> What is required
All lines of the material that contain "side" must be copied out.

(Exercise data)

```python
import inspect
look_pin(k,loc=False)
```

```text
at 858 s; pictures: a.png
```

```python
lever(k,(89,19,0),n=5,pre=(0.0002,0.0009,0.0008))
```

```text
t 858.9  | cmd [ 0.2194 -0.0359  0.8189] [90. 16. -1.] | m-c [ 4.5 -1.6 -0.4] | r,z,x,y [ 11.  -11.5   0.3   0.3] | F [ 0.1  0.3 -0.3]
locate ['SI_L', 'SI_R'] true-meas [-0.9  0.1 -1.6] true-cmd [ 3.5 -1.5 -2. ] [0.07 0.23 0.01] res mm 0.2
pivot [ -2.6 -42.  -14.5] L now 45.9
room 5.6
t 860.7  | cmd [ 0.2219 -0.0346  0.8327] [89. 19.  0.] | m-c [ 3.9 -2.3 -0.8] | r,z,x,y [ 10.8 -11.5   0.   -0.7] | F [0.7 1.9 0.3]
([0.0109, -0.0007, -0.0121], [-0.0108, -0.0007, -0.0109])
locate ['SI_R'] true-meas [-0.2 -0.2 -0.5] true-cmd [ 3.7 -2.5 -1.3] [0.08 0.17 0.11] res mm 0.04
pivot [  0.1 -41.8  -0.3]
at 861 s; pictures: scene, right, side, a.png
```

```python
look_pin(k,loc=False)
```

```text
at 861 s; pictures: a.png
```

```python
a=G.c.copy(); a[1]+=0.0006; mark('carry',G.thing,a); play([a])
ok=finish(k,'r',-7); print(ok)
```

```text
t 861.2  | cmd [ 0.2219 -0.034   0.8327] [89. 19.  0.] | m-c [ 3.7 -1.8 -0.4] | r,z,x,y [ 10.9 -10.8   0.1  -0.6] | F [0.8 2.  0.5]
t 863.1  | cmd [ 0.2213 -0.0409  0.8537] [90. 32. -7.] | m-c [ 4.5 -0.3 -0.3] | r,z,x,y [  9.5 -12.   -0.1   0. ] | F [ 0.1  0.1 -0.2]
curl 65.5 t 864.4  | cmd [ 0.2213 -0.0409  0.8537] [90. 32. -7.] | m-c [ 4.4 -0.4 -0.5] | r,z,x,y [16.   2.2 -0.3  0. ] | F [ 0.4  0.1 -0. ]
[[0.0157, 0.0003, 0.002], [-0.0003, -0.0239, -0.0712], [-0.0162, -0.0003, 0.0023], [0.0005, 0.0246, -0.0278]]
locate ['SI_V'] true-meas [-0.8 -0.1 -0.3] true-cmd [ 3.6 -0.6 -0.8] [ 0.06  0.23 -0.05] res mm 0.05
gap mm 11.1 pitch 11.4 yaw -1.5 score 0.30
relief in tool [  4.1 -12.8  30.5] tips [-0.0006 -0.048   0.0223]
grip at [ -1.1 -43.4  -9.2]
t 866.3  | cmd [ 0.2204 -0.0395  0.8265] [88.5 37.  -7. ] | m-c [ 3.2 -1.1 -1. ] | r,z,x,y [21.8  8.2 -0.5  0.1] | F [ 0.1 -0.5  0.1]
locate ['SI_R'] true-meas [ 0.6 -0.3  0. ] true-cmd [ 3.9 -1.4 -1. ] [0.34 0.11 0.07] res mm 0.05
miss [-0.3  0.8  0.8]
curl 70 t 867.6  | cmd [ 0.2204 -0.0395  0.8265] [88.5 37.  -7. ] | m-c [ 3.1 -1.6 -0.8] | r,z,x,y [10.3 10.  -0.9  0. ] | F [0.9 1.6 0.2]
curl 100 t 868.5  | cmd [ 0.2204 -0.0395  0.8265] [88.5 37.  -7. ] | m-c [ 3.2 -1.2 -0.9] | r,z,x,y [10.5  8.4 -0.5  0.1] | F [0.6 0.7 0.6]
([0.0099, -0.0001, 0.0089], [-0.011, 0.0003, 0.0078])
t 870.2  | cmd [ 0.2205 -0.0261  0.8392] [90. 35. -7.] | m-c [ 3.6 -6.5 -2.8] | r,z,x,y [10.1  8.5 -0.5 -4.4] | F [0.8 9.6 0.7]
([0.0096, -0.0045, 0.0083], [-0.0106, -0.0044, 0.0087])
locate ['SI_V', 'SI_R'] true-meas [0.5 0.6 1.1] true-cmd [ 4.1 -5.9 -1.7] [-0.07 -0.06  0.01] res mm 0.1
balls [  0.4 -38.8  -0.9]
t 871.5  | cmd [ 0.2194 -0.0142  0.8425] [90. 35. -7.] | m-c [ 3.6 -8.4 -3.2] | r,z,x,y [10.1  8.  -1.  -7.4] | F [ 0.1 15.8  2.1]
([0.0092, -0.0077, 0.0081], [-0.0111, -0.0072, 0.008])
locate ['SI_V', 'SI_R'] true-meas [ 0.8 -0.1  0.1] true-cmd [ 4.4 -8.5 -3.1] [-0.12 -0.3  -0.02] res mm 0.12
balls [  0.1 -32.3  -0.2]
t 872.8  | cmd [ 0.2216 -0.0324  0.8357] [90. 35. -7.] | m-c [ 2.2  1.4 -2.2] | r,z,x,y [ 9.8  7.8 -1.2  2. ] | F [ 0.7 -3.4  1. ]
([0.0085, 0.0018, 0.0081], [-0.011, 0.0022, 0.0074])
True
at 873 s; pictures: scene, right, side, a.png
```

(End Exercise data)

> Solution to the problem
at 861 s; pictures: scene, right, side, a.png
at 873 s; pictures: scene, right, side, a.png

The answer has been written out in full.